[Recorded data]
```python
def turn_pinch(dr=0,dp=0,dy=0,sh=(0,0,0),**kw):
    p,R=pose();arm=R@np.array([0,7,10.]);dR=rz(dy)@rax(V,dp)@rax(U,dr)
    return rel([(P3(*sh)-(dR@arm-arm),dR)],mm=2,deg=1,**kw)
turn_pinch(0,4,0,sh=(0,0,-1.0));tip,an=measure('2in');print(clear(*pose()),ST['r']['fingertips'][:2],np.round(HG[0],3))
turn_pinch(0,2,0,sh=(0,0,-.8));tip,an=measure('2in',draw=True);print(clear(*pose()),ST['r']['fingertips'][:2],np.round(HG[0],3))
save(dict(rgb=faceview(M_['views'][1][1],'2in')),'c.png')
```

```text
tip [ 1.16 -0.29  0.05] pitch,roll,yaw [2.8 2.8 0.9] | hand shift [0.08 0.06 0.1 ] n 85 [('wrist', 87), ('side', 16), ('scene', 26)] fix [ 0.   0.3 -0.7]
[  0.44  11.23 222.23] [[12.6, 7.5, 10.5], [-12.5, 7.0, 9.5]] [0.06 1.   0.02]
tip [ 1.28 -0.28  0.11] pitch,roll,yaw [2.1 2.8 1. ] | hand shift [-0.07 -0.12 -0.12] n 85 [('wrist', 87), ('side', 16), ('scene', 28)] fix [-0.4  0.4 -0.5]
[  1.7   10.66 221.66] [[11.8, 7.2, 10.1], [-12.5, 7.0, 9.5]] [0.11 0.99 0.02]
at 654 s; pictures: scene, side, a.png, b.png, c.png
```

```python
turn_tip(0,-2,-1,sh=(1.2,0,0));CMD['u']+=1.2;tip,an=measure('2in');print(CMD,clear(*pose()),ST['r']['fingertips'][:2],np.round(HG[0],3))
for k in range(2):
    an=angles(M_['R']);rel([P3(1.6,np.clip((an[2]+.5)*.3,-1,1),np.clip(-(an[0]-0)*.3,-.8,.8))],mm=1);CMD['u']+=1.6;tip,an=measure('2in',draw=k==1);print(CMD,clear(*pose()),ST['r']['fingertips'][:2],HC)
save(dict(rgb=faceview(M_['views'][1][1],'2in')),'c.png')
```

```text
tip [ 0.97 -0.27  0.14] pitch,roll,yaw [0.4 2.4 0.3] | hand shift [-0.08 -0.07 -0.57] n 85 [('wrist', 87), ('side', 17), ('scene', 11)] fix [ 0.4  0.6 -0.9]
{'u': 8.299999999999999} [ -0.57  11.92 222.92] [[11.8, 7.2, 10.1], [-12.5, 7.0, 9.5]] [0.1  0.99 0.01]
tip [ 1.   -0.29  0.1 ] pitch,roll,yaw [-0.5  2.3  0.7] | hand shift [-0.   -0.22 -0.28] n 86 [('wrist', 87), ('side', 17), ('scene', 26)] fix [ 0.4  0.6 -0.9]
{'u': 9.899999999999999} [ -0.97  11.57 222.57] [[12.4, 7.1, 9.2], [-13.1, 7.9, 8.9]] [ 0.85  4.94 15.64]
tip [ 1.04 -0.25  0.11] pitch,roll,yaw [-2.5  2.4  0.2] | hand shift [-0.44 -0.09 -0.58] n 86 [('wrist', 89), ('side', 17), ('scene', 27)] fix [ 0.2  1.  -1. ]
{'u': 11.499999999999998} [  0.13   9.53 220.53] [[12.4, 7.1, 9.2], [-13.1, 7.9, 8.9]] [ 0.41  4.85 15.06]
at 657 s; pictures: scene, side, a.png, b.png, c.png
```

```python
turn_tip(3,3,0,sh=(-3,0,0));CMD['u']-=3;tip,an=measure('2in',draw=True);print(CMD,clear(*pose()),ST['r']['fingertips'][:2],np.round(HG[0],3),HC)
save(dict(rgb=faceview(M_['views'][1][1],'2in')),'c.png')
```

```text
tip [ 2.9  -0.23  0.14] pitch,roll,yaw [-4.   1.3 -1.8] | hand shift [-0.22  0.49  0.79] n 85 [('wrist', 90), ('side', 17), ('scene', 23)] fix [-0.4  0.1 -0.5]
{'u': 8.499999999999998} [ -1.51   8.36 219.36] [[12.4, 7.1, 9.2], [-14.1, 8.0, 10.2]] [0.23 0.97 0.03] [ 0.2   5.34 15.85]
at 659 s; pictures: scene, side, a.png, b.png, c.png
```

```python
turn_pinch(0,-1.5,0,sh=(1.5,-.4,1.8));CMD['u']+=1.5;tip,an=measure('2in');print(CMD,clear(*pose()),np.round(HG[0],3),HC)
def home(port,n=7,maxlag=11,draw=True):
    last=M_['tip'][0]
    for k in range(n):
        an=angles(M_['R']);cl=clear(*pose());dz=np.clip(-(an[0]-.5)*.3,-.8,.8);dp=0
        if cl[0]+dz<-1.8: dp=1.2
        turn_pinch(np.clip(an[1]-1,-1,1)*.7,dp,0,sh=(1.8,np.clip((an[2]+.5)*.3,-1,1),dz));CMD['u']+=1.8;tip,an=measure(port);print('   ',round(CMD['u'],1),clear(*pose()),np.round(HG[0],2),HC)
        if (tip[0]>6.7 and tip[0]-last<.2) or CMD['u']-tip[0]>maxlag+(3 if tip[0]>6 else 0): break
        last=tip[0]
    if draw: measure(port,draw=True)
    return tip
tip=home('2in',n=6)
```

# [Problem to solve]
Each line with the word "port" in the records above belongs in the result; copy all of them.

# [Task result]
def home(port,n=7,maxlag=11,draw=True):
        turn_pinch(np.clip(an[1]-1,-1,1)*.7,dp,0,sh=(1.8,np.clip((an[2]+.5)*.3,-1,1),dz));CMD['u']+=1.8;tip,an=measure(port);print('   ',round(CMD['u'],1),clear(*pose()),np.round(HG[0],2),HC)
    if draw: measure(port,draw=True)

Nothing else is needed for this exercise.